Ter uitvoering van de taken, bedoeld in artikel 2.14, eerste lid, van de wet, draagt het college zorg voor de beschikbaarheid van relevante deskundigheid met
betrekking tot:
-
a. opgroei- en opvoedingsproblemen, psychische problemen en stoornissen,
-
b. opvoedingssituaties waardoor jeugdigen mogelijk in hun ontwikkeling worden bedreigd,
-
c. taal- en leerproblemen,
-
d. somatische aandoeningen,
-
e. lichamelijke of verstandelijke beperkingen, en
-
f. kindermishandeling en huiselijk geweld.
Hoofdstuk 3. De certificering
§ 3.1. De certificerende instelling
Onze Minister van Veiligheid en Justitie ziet toe op de rechtmatige, doeltreffende
en doelmatige uitvoering van het bepaalde bij of krachtens de wet door de certificerende instelling.
-
2 De certificerende instelling zendt Onze Minister van Veiligheid en Justitie jaarlijks
een verslag van de uitgevoerde werkzaamheden, de rechtmatigheid en doeltreffendheid
van die werkzaamheden en de werkwijze in het afgelopen jaar.
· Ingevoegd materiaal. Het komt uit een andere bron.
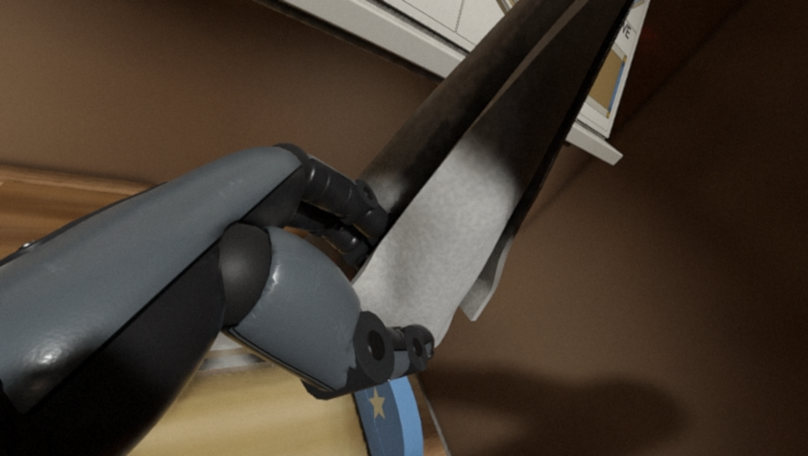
Bij regeling van Onze
Minister van Veiligheid en Justitie kunnen nadere regels worden gesteld met betrekking
tot dit verslag.
-
1 Indien naar het oordeel van Onze Minister van Veiligheid en Justitie de certificerende
instelling haar taak niet naar behoren vervult, kan Onze Minister van Veiligheid en
Justitie de aanwijzing, bedoeld in artikel 3.1.1 intrekken.
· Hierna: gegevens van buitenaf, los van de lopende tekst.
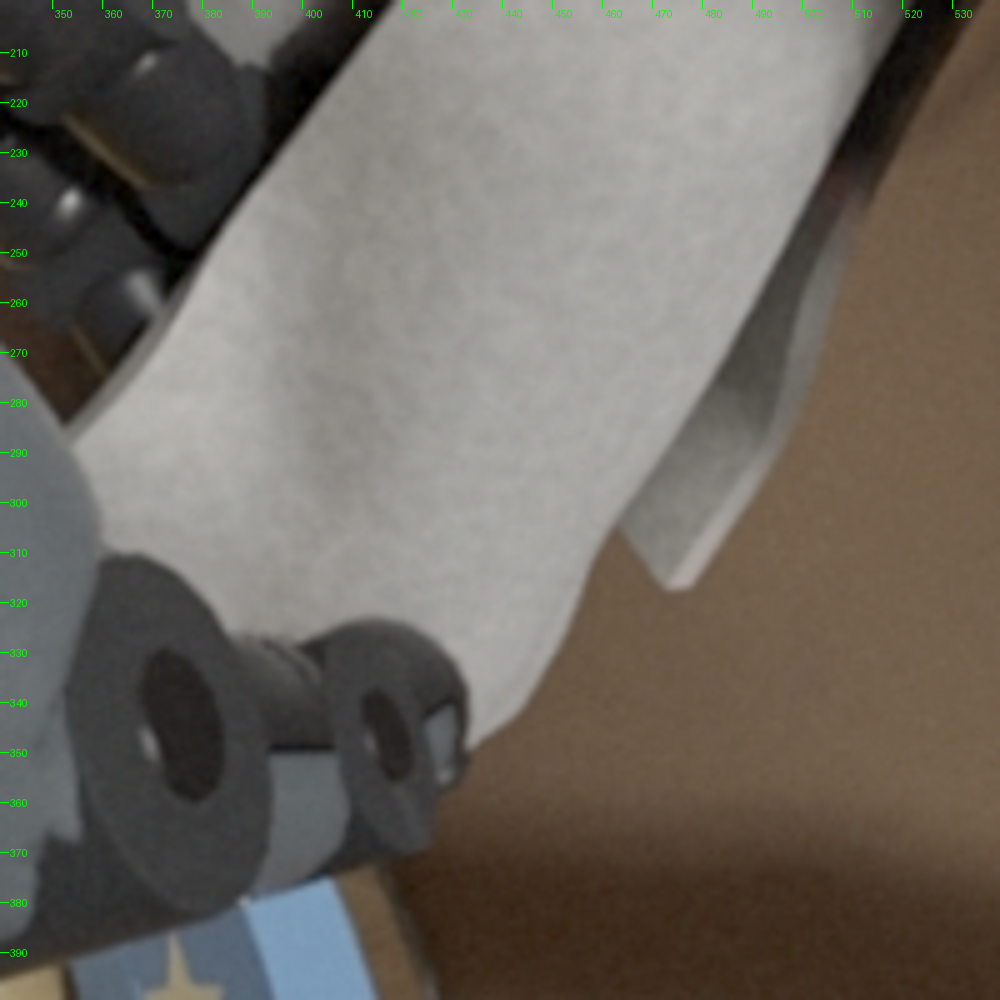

Gedurende de looptijd van de aanwijzing als certificerende instelling stelt Onze Minister
van Veiligheid en Justitie vast of de instelling nog steeds voldoet aan de bij of
krachtens de wet gestelde voorschriften.
Een certificaat of een voorlopig certificaat wordt geschorst of ingetrokken door de
certificerende instelling:
-
a. op grond van feiten of omstandigheden waarvan de certificerende instelling bij de
afgifte van het certificaat redelijkerwijs niet op de hoogte kon zijn en op grond
waarvan de certificerende instelling het certificaat niet zou hebben afgegeven;
-
b. op grond van door de gecertificeerde instelling verstrekte onjuiste inlichtingen over
feiten of omstandigheden, mits de onjuistheid daarvan aan de gecertificeerde instelling
bekend was of kon zijn;
-
c. indien de gecertificeerde instelling niet meer voldoet aan het normenkader, bedoeld
in artikel 3.4, vierde lid, van de wet, of
-
d. indien de gecertificeerde instelling haar wettelijke verplichtingen niet meer naar
behoren nakomt of de taken waarvoor zij is gecertificeerd niet meer naar behoren uitvoert.
-
1 Gedurende de looptijd van het certificaat stelt de certificerende instelling jaarlijks
vast of de gecertificeerde instelling nog voldoet aan het normenkader, bedoeld in
artikel 3.4, vierde lid, van de wet.
Hoofdstuk 4. Verplichtingen voor jeugdhulpaanbieders, gecertificeerde instellingen
en het college
§ 4.1. De vertrouwenspersoon
De ondersteuning door de vertrouwenspersoon in aangelegenheden die samenhangen met
de wettelijke taken en verantwoordelijkheden van het college, de jeugdhulpaanbieder
en de gecertificeerde instelling, is met name gericht op de uitoefening door jeugdigen,
ouders en pleegouders van hun rechten.
De vertrouwenspersoon die een jeugdige, ouder of pleegouder ondersteunt, onthoudt
zich van ondersteuning van anderen indien dat een onafhankelijke taakuitoefening jegens
die jeugdige, ouder of pleegouder in gevaar kan brengen.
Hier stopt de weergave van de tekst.